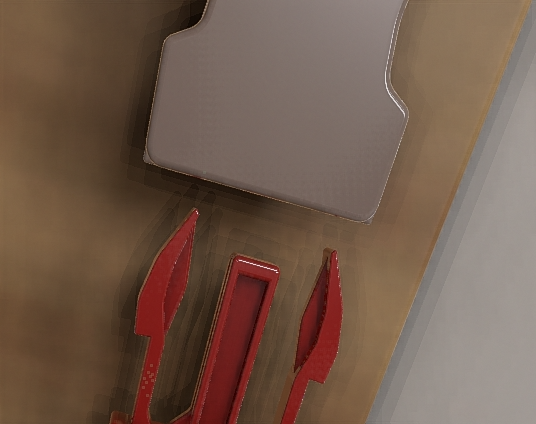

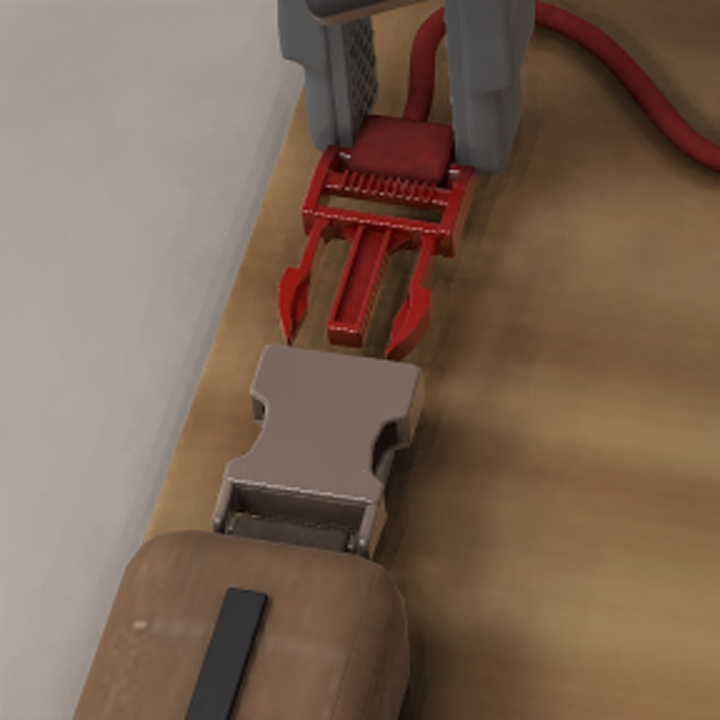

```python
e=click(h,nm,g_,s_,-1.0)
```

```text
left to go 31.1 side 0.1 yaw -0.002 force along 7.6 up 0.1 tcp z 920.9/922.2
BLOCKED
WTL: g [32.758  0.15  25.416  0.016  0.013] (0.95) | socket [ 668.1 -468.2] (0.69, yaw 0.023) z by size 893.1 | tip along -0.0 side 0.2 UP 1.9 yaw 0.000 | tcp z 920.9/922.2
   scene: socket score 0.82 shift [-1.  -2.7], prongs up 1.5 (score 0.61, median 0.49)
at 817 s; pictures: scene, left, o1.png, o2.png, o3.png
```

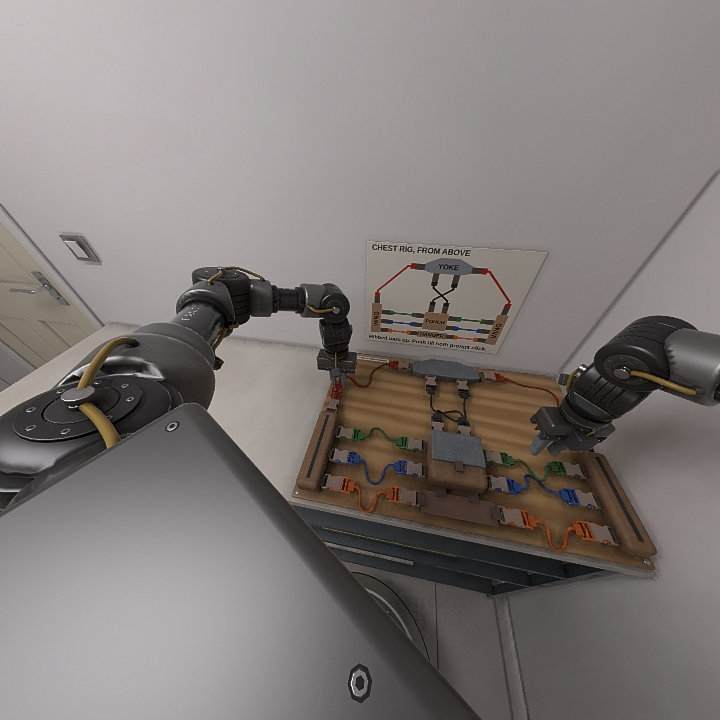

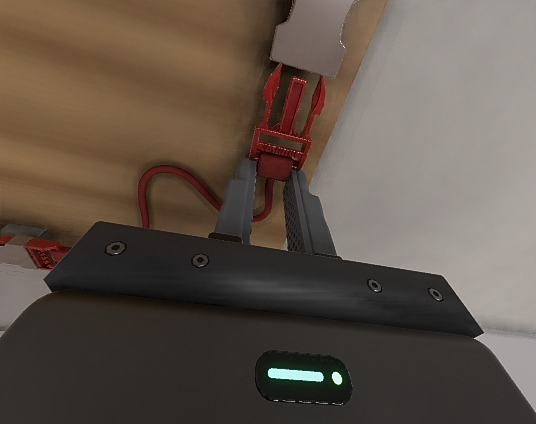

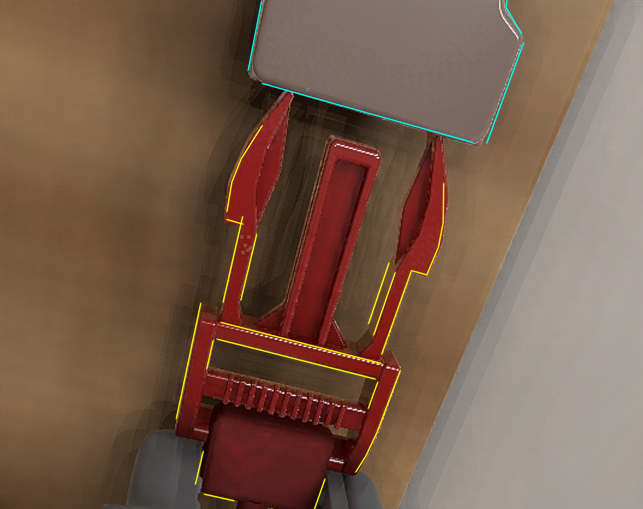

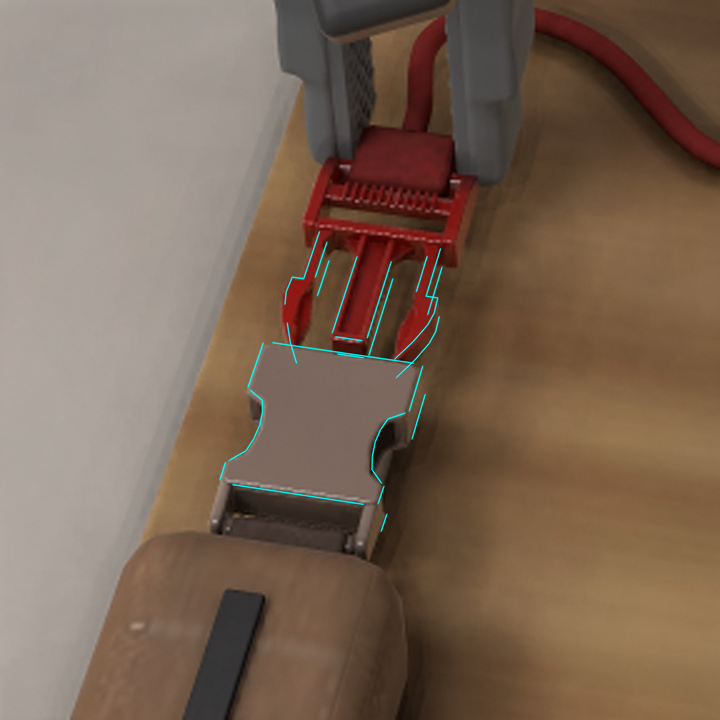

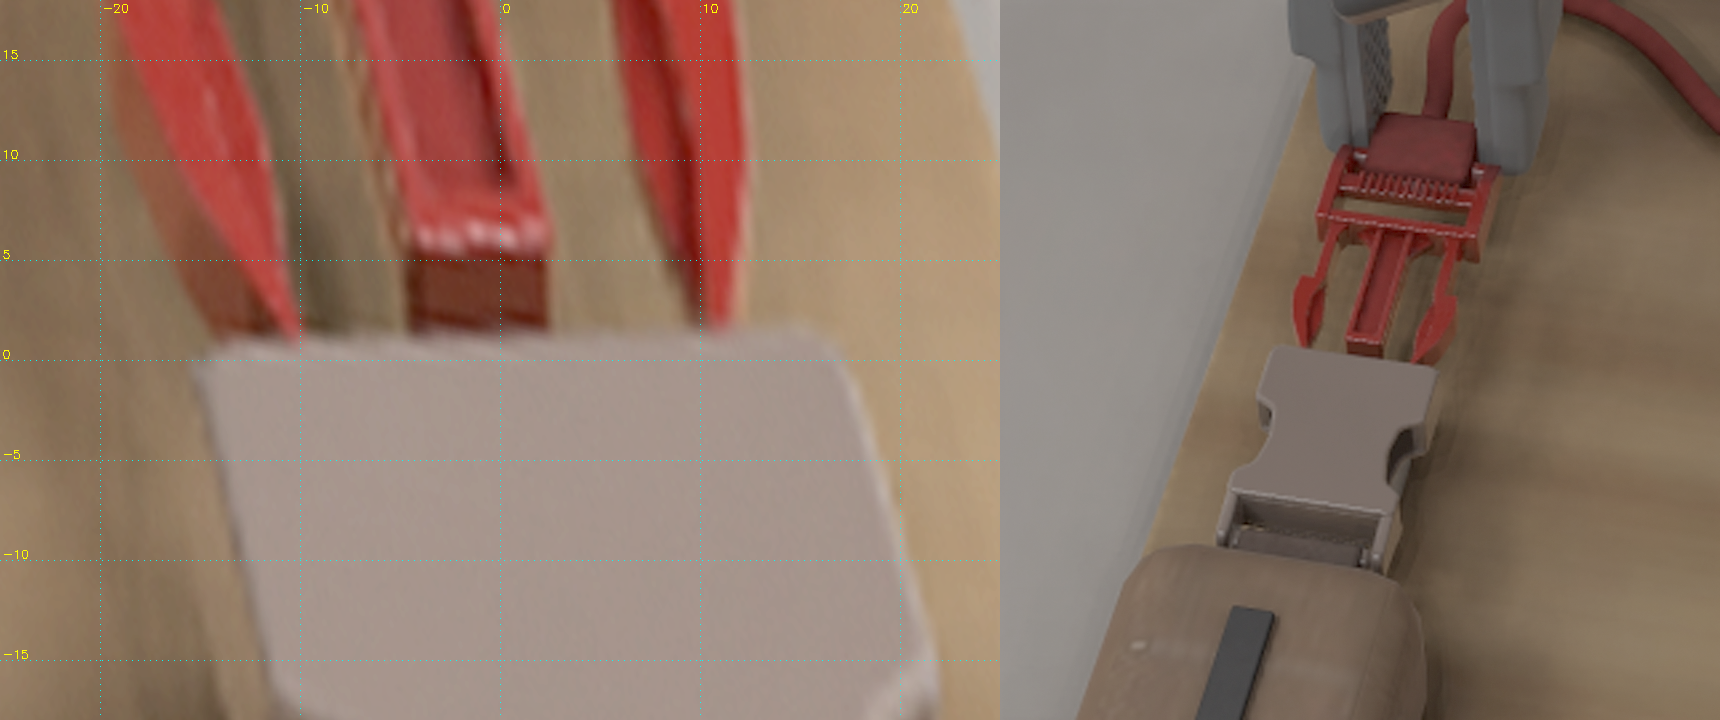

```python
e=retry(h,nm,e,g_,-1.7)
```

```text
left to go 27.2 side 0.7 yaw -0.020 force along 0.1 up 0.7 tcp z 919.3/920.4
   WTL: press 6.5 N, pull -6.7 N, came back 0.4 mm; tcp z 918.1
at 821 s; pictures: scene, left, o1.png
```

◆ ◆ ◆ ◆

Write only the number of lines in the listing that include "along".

3